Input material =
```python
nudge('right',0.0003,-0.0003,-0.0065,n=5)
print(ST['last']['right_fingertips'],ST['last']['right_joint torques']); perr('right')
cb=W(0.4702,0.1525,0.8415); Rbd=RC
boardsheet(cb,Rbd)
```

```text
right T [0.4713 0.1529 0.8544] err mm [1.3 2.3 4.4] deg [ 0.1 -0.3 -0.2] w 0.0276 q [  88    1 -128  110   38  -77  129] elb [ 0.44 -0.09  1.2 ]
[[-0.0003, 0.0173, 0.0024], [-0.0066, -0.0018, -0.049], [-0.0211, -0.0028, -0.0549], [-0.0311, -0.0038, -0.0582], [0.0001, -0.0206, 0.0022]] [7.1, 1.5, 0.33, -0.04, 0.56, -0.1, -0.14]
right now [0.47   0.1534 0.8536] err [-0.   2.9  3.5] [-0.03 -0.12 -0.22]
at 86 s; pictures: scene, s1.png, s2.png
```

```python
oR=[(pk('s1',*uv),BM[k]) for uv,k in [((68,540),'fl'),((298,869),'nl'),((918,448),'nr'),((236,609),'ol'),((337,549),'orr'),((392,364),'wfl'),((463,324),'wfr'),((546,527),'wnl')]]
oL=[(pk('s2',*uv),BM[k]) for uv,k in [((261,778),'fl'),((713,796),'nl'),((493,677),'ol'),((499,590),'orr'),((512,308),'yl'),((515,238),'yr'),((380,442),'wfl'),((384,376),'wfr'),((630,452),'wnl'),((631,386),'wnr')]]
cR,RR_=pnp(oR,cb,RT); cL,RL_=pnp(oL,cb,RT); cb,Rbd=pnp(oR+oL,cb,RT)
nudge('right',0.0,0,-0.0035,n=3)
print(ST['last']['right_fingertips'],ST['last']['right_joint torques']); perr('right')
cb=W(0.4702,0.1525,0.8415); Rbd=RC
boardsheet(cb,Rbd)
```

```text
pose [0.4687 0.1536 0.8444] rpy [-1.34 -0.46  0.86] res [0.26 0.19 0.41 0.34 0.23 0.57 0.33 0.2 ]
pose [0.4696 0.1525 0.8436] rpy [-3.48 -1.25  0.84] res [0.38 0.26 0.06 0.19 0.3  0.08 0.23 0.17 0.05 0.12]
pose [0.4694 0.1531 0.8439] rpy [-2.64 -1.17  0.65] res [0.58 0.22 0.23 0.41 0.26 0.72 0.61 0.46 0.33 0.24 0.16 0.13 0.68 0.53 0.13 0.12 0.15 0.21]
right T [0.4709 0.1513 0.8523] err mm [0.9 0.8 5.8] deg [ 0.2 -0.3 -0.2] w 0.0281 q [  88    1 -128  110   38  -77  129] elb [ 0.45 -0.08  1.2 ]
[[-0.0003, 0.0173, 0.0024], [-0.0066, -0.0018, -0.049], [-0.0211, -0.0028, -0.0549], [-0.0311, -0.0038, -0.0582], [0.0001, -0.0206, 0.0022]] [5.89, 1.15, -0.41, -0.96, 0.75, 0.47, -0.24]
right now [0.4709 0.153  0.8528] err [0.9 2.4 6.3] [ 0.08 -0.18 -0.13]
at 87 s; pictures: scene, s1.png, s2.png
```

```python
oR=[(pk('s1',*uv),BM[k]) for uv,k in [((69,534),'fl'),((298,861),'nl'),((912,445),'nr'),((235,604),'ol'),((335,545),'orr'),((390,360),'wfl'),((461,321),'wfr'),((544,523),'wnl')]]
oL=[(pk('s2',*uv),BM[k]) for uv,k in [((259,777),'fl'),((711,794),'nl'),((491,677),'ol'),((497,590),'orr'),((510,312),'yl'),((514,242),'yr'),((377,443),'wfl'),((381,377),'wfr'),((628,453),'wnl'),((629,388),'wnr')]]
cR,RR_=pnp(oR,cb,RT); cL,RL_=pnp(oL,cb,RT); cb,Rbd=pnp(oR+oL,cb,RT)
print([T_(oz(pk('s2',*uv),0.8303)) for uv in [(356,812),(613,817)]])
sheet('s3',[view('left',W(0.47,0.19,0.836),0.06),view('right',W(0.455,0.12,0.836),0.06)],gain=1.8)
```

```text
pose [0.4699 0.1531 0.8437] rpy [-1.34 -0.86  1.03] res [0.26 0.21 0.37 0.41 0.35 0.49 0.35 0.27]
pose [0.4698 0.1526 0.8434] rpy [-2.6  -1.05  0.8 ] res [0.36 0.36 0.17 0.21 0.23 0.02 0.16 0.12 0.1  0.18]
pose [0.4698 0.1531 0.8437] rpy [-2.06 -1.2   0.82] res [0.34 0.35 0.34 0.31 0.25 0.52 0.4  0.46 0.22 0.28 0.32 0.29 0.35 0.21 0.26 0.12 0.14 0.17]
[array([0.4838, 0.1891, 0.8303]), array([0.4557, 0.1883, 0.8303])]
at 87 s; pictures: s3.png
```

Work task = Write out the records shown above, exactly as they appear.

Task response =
```python
nudge('right',0.0003,-0.0003,-0.0065,n=5)
print(ST['last']['right_fingertips'],ST['last']['right_joint torques']); perr('right')
cb=W(0.4702,0.1525,0.8415); Rbd=RC
boardsheet(cb,Rbd)
```

```text
right T [0.4713 0.1529 0.8544] err mm [1.3 2.3 4.4] deg [ 0.1 -0.3 -0.2] w 0.0276 q [  88    1 -128  110   38  -77  129] elb [ 0.44 -0.09  1.2 ]
[[-0.0003, 0.0173, 0.0024], [-0.0066, -0.0018, -0.049], [-0.0211, -0.0028, -0.0549], [-0.0311, -0.0038, -0.0582], [0.0001, -0.0206, 0.0022]] [7.1, 1.5, 0.33, -0.04, 0.56, -0.1, -0.14]
right now [0.47   0.1534 0.8536] err [-0.   2.9  3.5] [-0.03 -0.12 -0.22]
at 86 s; pictures: scene, s1.png, s2.png
```

```python
oR=[(pk('s1',*uv),BM[k]) for uv,k in [((68,540),'fl'),((298,869),'nl'),((918,448),'nr'),((236,609),'ol'),((337,549),'orr'),((392,364),'wfl'),((463,324),'wfr'),((546,527),'wnl')]]
oL=[(pk('s2',*uv),BM[k]) for uv,k in [((261,778),'fl'),((713,796),'nl'),((493,677),'ol'),((499,590),'orr'),((512,308),'yl'),((515,238),'yr'),((380,442),'wfl'),((384,376),'wfr'),((630,452),'wnl'),((631,386),'wnr')]]
cR,RR_=pnp(oR,cb,RT); cL,RL_=pnp(oL,cb,RT); cb,Rbd=pnp(oR+oL,cb,RT)
nudge('right',0.0,0,-0.0035,n=3)
print(ST['last']['right_fingertips'],ST['last']['right_joint torques']); perr('right')
cb=W(0.4702,0.1525,0.8415); Rbd=RC
boardsheet(cb,Rbd)
```

```text
pose [0.4687 0.1536 0.8444] rpy [-1.34 -0.46  0.86] res [0.26 0.19 0.41 0.34 0.23 0.57 0.33 0.2 ]
pose [0.4696 0.1525 0.8436] rpy [-3.48 -1.25  0.84] res [0.38 0.26 0.06 0.19 0.3  0.08 0.23 0.17 0.05 0.12]
pose [0.4694 0.1531 0.8439] rpy [-2.64 -1.17  0.65] res [0.58 0.22 0.23 0.41 0.26 0.72 0.61 0.46 0.33 0.24 0.16 0.13 0.68 0.53 0.13 0.12 0.15 0.21]
right T [0.4709 0.1513 0.8523] err mm [0.9 0.8 5.8] deg [ 0.2 -0.3 -0.2] w 0.0281 q [  88    1 -128  110   38  -77  129] elb [ 0.45 -0.08  1.2 ]
[[-0.0003, 0.0173, 0.0024], [-0.0066, -0.0018, -0.049], [-0.0211, -0.0028, -0.0549], [-0.0311, -0.0038, -0.0582], [0.0001, -0.0206, 0.0022]] [5.89, 1.15, -0.41, -0.96, 0.75, 0.47, -0.24]
right now [0.4709 0.153  0.8528] err [0.9 2.4 6.3] [ 0.08 -0.18 -0.13]
at 87 s; pictures: scene, s1.png, s2.png
```

```python
oR=[(pk('s1',*uv),BM[k]) for uv,k in [((69,534),'fl'),((298,861),'nl'),((912,445),'nr'),((235,604),'ol'),((335,545),'orr'),((390,360),'wfl'),((461,321),'wfr'),((544,523),'wnl')]]
oL=[(pk('s2',*uv),BM[k]) for uv,k in [((259,777),'fl'),((711,794),'nl'),((491,677),'ol'),((497,590),'orr'),((510,312),'yl'),((514,242),'yr'),((377,443),'wfl'),((381,377),'wfr'),((628,453),'wnl'),((629,388),'wnr')]]
cR,RR_=pnp(oR,cb,RT); cL,RL_=pnp(oL,cb,RT); cb,Rbd=pnp(oR+oL,cb,RT)
print([T_(oz(pk('s2',*uv),0.8303)) for uv in [(356,812),(613,817)]])
sheet('s3',[view('left',W(0.47,0.19,0.836),0.06),view('right',W(0.455,0.12,0.836),0.06)],gain=1.8)
```

```text
pose [0.4699 0.1531 0.8437] rpy [-1.34 -0.86  1.03] res [0.26 0.21 0.37 0.41 0.35 0.49 0.35 0.27]
pose [0.4698 0.1526 0.8434] rpy [-2.6  -1.05  0.8 ] res [0.36 0.36 0.17 0.21 0.23 0.02 0.16 0.12 0.1  0.18]
pose [0.4698 0.1531 0.8437] rpy [-2.06 -1.2   0.82] res [0.34 0.35 0.34 0.31 0.25 0.52 0.4  0.46 0.22 0.28 0.32 0.29 0.35 0.21 0.26 0.12 0.14 0.17]
[array([0.4838, 0.1891, 0.8303]), array([0.4557, 0.1883, 0.8303])]
at 87 s; pictures: s3.png
```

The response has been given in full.